Re: Random sample flow step not very random

Phillip_Wild
Level 10

Random sample flow step not very random

Hi everyone

A question about using Random Sample as a flow step. I had a flow step that looks like this:

Add to List

Choice 1: Random Sample is 50 - add to List A

Default: Add to List B.

We then used those lists to report on bookings, as an A/B test.

So here's the weird thing. We have a custom field in Salesforce called "Agency Secondary". I grouped the people in each list by this, and here's a sample of what I see:

Agency SecondaryList AList B
Agency 10650
Agency 210550
Agency 32460
Agency 40116

This does not look very random to me! My guess is that Marketo is taking large chunks of my total list and then allocating then to lists in, say,  1,000 person chunks. Not cool.

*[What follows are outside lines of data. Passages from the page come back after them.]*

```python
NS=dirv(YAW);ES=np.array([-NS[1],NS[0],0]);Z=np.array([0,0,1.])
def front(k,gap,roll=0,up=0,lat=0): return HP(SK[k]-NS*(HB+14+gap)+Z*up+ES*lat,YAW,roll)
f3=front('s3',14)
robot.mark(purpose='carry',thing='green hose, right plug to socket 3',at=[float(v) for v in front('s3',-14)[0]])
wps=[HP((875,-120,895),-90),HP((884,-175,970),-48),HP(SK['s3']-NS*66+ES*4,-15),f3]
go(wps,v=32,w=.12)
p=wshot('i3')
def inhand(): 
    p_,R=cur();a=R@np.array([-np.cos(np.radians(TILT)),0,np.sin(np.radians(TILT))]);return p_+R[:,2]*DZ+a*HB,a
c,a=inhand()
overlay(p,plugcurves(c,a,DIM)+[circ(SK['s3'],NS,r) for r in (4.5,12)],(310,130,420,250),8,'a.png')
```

What should I be seeing here, and is there any way I can make this closer to random? I know that "random" is an interesting topic in computing so it's never going to be truly random, but the above seems a bit ridiculous to me. That's fine if you have consumers where different people in a given chunk of 1,000 shouldn't show similar behaviour, but at a particular travel agency (which is what I'm dealing with) there would be specific booking demographics of clients that could easily sway any A/B test I'm looking to run.

Any ideas?

3 REPLIES 3
SanfordWhiteman
Level 10 - Community Moderator

Re: Random sample flow step not very random

The random sample method is (at least this is the received wisdom) some kind of hash-bucket algorithm. So it's not using a PRNG, that's true. The trend you're seeing here indicates that the hash bucket keys are dependent in some way on that field. But the relationship may be more complex, for example if people were added with those agency values in a particular order?

In any case, you can get a truly random distribution by using a webhook.

Phillip_Wild
Level 10

Re: Random sample flow step not very random

Thanks Sanford....I don't think they would have been added in a particular order, but it's certainly possible.

How would you do it using a webhook? Push out to a service which allocates a value of 0 or 1, randomly?

SanfordWhiteman
Level 10 - Community Moderator

Re: Random sample flow step not very random

One of two ways:

  • Random allocation like you said. No problem with this except it tends toward a 50/50 split but is not guaranteed to be exact.
  • Round-robin allocation, which guarantees a strict 50/50 split (for an even number of leads!) but if in some strange reason the input is already interleaved in the same way, would not change that distribution (i.e. if leads, or widgets in general, are already being round-robined between two stacks before being sent in, then the output would simply mirror that distribution, if that makes sense).